Rick's Blog

Florida hit hard by GOP Medicaid plan


The Kaiser Foundation has analyzed the GOP Medicare plan. Projected federal spending on Medicaid for the 10-year period 2012 to 2021 would fall by $1.4 trillion, a 34 percent decline. By 2021, states would receive $243 billion less annually in federal Medicaid money than they would under current law, a 44 percent reduction.

The House Budget Plan includes two major provisions relevant to Medicaid. First, it would repeal the Affordable Care Act (ACA), which includes a major expansion of Medicaid with mostly federal funding to nearly all non-elderly individuals, including adults without dependent children, up to 138 percent of poverty.

Second, the House Budget Plan would convert existing Medicaid financing from open-ended, matched federal spending for eligible individuals to a block grant under which federal spending is capped annually by state and is distributed based on a formula rather than actual costs. In exchange for capped federal spending, the proposal would give states additional flexibility to design their Medicaid programs although any federal requirements are not defined.

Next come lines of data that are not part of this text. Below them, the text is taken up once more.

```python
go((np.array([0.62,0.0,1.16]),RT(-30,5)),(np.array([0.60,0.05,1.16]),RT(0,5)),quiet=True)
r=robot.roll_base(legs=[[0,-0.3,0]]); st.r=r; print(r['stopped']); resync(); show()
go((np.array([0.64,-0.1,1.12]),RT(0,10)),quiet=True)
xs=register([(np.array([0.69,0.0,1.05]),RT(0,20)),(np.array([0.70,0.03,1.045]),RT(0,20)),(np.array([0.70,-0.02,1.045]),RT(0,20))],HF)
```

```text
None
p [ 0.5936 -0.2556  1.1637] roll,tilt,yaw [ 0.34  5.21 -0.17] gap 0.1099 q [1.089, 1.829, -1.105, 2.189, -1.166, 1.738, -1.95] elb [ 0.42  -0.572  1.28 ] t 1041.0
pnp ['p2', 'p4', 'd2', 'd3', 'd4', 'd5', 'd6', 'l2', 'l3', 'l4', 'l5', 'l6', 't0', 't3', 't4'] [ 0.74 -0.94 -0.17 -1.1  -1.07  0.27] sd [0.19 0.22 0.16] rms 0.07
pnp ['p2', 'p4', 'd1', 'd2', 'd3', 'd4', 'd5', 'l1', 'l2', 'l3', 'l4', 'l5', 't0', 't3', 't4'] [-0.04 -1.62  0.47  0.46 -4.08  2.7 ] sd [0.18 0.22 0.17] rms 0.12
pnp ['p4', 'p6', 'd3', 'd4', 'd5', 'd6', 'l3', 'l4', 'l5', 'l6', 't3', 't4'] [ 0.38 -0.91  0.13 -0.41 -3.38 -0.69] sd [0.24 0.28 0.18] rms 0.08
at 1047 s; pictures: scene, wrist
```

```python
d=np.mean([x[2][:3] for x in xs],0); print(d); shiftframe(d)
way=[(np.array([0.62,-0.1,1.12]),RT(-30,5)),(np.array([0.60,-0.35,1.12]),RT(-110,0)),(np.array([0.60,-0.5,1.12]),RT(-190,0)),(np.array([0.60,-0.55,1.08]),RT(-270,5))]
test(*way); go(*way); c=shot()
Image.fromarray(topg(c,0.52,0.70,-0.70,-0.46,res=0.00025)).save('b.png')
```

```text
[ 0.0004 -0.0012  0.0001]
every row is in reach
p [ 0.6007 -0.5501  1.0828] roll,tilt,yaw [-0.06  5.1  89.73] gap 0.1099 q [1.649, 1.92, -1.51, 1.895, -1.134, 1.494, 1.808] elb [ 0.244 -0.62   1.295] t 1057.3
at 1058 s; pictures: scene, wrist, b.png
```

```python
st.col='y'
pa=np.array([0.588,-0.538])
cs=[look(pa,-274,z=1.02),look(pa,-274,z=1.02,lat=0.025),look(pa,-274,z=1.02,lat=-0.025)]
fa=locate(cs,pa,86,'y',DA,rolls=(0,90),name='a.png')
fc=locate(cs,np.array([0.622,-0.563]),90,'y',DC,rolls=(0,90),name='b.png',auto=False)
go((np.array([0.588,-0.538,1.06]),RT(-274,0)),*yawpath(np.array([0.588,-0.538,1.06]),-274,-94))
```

The block grant would start in 2013 and grow annually with population growth and with inflation (CPI-U). Since these growth levels are below the expected growth in Medicaid spending, the federal government would realize significant savings.

The effect on enrollment in state Medicaid programs could vary widely. By 2021, between 31 million and 44 million fewer people nationally would have Medicaid coverage under the House Budget Plan relative to expected enrollment under current law, the analysis finds, examining three possible scenarios using different assumptions about how states might respond to lower federal funding. Most of those people, given their low incomes and few options for other coverage, would end up uninsured.

Florida would see a 43.7 percent reduction in Medicaid funding –the second highest reduction behind Wyoming’s 44.4 percent. The state’s enrollment would be cut by 55.1 percent, trailing only Oregon (56.1 percent) and South Dakota (55.4 percent).

The House Budget Plan also could affect health centers, hospitals and safety-net facilities that serve low-income and uninsured people and rely heavily on Medicaid revenues. For our area, this means Sacred Heart, which took a $9 million hit in the 2011 state legislative session, would be hit the hardest.

By 2021, hospitals could see reductions in Medicaid funding of between 31 percent and 38 percent annually, or as much as $84.3 billion, under the plan compared with projected funding under current law. The reductions would come at a time when millions more people would lack coverage, increasing the potential demand for uncompensated hospital care.

The estimated reduction for Florida hospitals is 46 percent – $5.492 billion by 2021.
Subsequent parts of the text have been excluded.